Épilogue : Alors que ce texte va partir à l’imprimerie, le poète me signale qu’il vient, après de longues années silencieuses, de se remettre à écrire. J’aime à croire que la traduction est pour quelque chose dans cette renaissance de l’écriture montobbienne, démontrant ainsi que Bermanvii, et tous ceux qui considèrent les traductions comme faisant partie intégrante de l’œuvre originale qu’elles viennent modifier en profondeur en même temps qu’elles l’alimentent, avait raison…

Marie Salgues, Université de Paris 8

i* Ce compte rendu a été publié initialement dans la revue Pandora 9/2009, Marge(s), Christine Marguet et Marie Salgues (coords.), Paris, Département d’Etudes Hispaniques et Hispano-Américaines, Université de Paris 8.

Pour un accès à une information bio-bibliographique sur le poète, on pourra consulter le site catedramdelibes.com/archivos/000828.html

ii En guise de clin d’œil, ses attaches catalanes transparaissent au détour d’un poème intitulé « Memorial para mi único agravio » [Monument à mon unique peine, p. 26], rappel amusé du très célèbre Memorial de agravios (Memorial de Greuges) de 1885 adressé au roi par des Catalans, force vive d’une nation dont ils se sentaient oubliés. De même l’Italie apparaît au milieu du chemin poétique de l’auteur, « Nel mezzo del cammin » (p.57).

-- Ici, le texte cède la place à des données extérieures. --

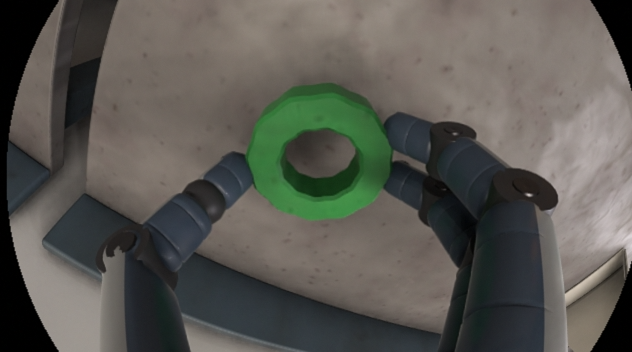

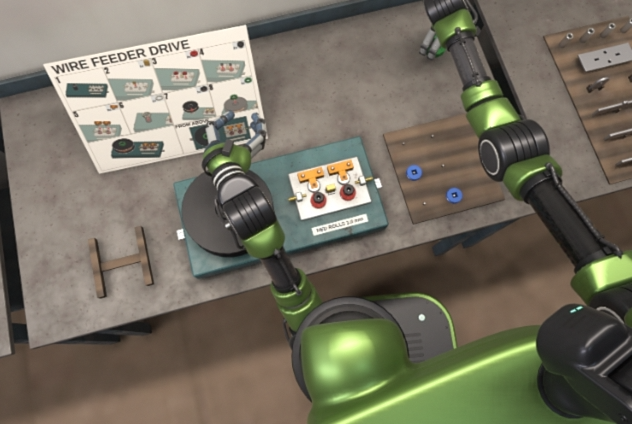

iii Umberto Eco, Dire presque la même chose. Expériences de traduction, Paris, Bernard Grasset, 2007. Traduction de Myrien Bouzaher (Milan, Bompiani, 2003 pour la version italienne).

iv Le poème « C’est de la part de qui ? » s’achève ainsi :

(Je parle au pluriel pour faire semblant de n’être pas si seul,

ou c’est peut-être que cette nuit je suis tout le monde) ». (p. 35)

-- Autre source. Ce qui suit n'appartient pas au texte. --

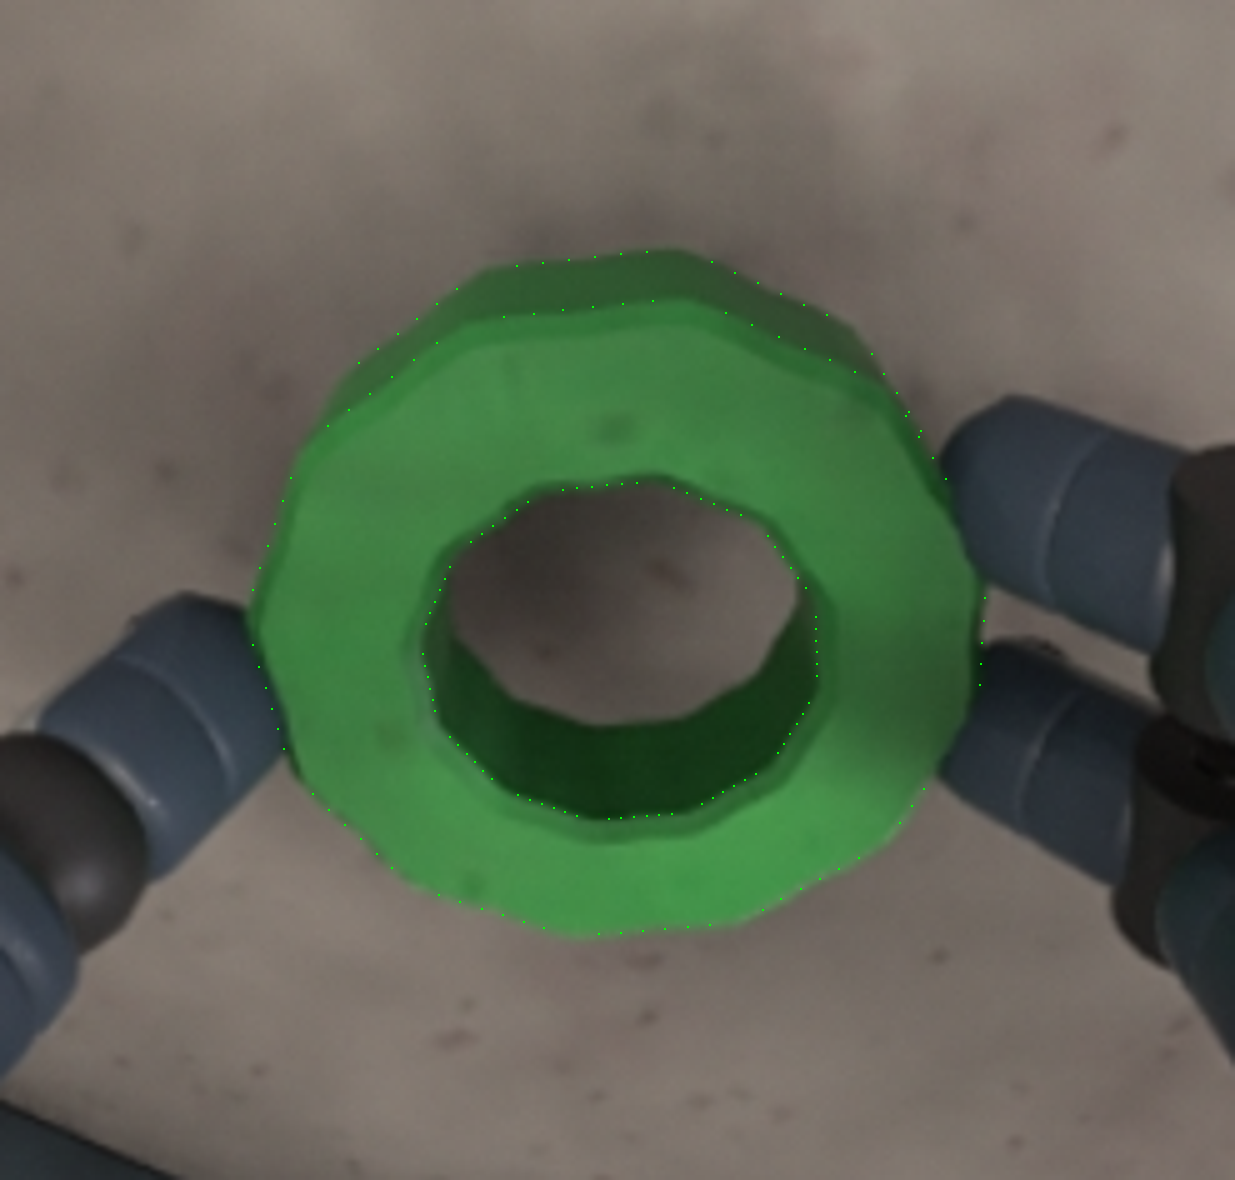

v Ainsi, il déclare dans les « commentaires de Charmes », écrits à la suite de la lecture annotée qu’en fit Alain : « Mes vers ont le sens qu’on leur prête. Celui que je leur donne ne s’ajuste qu’à moi, et n’est opposable à personne. C’est une erreur contraire à la nature de la poésie, et qui lui serait mortelle même, que de prétendre qu’à tout poème correspond un sens véritable, unique, et conforme ou identique à quelque pensée de l’auteur ». (Cité dans Œuvres, T.I, édition établie par Jean Hytier, Paris, Gallimard NRF, 1957, p. 1509, Collection Pléiade.)

vi On pourrait cependant penser que par cette traduction Breton a voulu faire écho aux gravures « Sueños y mentiras de Franco » de Picasso, qui furent traduites en français « Songes et mensonges de Franco ». Cela illustre, me semble-t-il, la difficulté supplémentaire inhérente à la poésie où le signifiant peut tendre des pièges absents dans tout autre contexte. Je remercie vivement Hélène Perrin d’avoir attiré mon attention sur cette coïncidence.

vii Cf. Entre autres titres de cet auteur, Pour une critique des traductions : John Donne, Paris, Gallimard, 1995, Collection « NRF », notamment les pages 39-40.